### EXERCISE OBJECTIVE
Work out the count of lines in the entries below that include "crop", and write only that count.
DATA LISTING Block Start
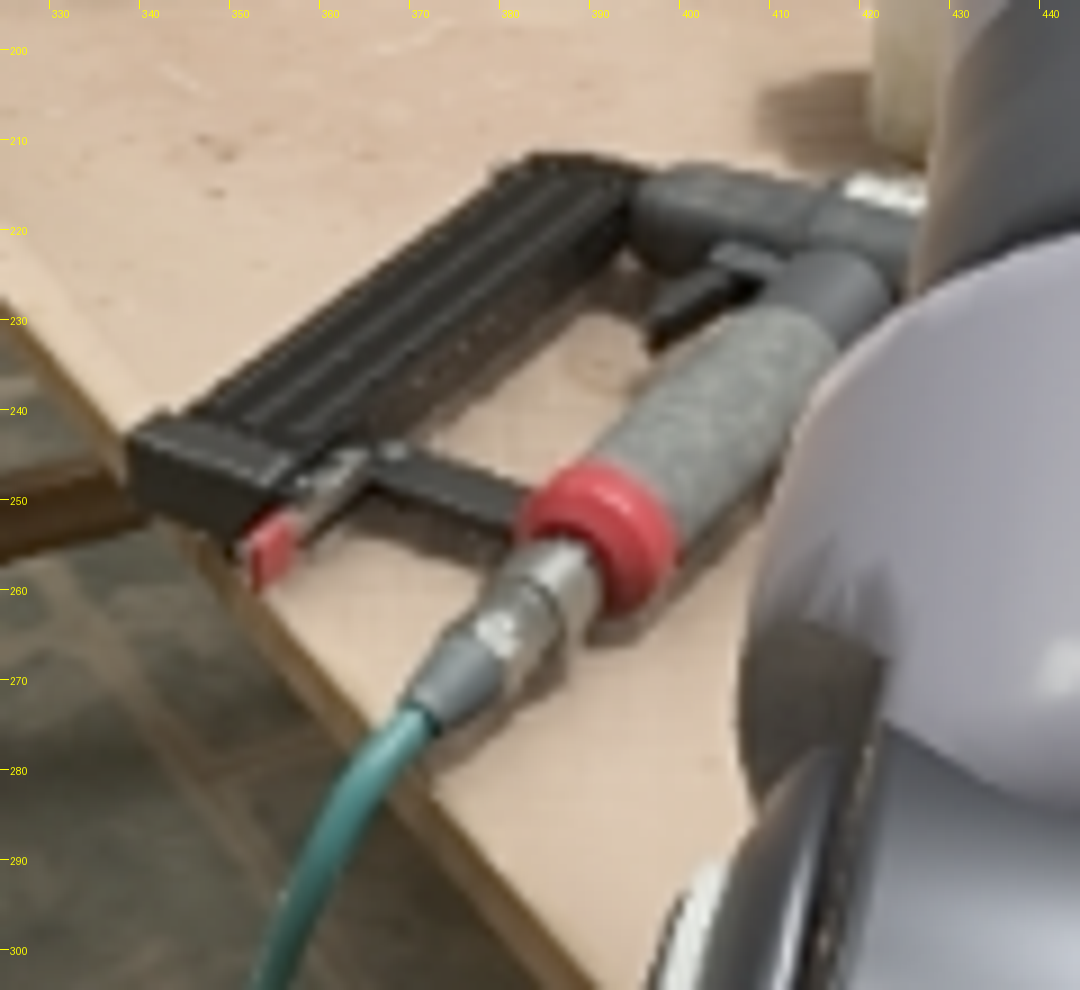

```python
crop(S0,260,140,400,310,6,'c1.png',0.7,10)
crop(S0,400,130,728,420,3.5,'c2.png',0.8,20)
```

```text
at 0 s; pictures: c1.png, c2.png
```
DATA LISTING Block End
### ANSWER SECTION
2